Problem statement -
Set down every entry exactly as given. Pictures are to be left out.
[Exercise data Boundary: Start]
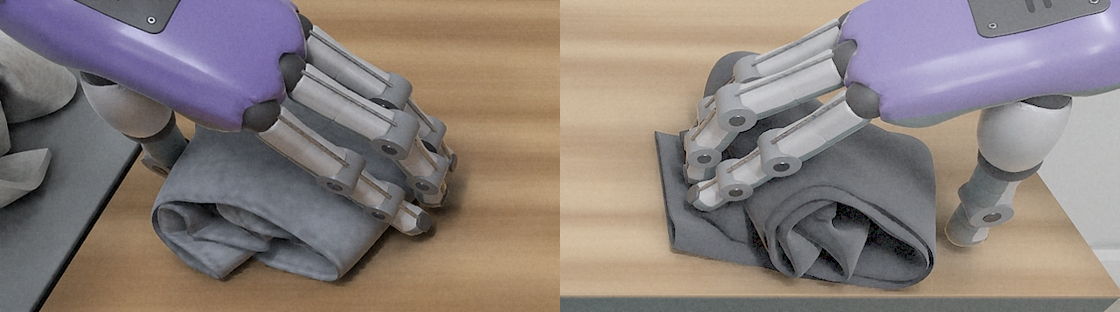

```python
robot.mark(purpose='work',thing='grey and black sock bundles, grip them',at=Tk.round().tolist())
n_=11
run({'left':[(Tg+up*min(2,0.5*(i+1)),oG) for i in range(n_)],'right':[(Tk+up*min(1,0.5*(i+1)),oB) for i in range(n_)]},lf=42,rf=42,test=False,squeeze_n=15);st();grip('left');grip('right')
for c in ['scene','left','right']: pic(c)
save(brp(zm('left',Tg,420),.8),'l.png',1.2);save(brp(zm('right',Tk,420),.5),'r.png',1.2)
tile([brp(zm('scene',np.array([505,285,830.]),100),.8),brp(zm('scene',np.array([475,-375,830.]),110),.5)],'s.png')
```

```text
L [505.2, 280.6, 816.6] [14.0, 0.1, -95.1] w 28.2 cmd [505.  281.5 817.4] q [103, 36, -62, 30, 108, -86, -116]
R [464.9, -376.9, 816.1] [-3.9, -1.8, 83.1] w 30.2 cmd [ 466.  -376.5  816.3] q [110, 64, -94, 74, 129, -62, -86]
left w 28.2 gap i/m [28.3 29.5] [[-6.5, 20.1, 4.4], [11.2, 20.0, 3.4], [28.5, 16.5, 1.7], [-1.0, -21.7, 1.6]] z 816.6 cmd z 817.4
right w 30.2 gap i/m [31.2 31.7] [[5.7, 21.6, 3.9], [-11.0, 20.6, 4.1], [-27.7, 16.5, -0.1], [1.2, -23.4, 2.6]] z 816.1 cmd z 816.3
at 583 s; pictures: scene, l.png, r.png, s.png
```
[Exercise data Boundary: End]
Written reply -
```python
robot.mark(purpose='work',thing='grey and black sock bundles, grip them',at=Tk.round().tolist())
n_=11
run({'left':[(Tg+up*min(2,0.5*(i+1)),oG) for i in range(n_)],'right':[(Tk+up*min(1,0.5*(i+1)),oB) for i in range(n_)]},lf=42,rf=42,test=False,squeeze_n=15);st();grip('left');grip('right')
for c in ['scene','left','right']: pic(c)
save(brp(zm('left',Tg,420),.8),'l.png',1.2);save(brp(zm('right',Tk,420),.5),'r.png',1.2)
tile([brp(zm('scene',np.array([505,285,830.]),100),.8),brp(zm('scene',np.array([475,-375,830.]),110),.5)],'s.png')
```

```text
L [505.2, 280.6, 816.6] [14.0, 0.1, -95.1] w 28.2 cmd [505.  281.5 817.4] q [103, 36, -62, 30, 108, -86, -116]
R [464.9, -376.9, 816.1] [-3.9, -1.8, 83.1] w 30.2 cmd [ 466.  -376.5  816.3] q [110, 64, -94, 74, 129, -62, -86]
left w 28.2 gap i/m [28.3 29.5] [[-6.5, 20.1, 4.4], [11.2, 20.0, 3.4], [28.5, 16.5, 1.7], [-1.0, -21.7, 1.6]] z 816.6 cmd z 817.4
right w 30.2 gap i/m [31.2 31.7] [[5.7, 21.6, 3.9], [-11.0, 20.6, 4.1], [-27.7, 16.5, -0.1], [1.2, -23.4, 2.6]] z 816.1 cmd z 816.3
at 583 s; pictures: scene, l.png, r.png, s.png
```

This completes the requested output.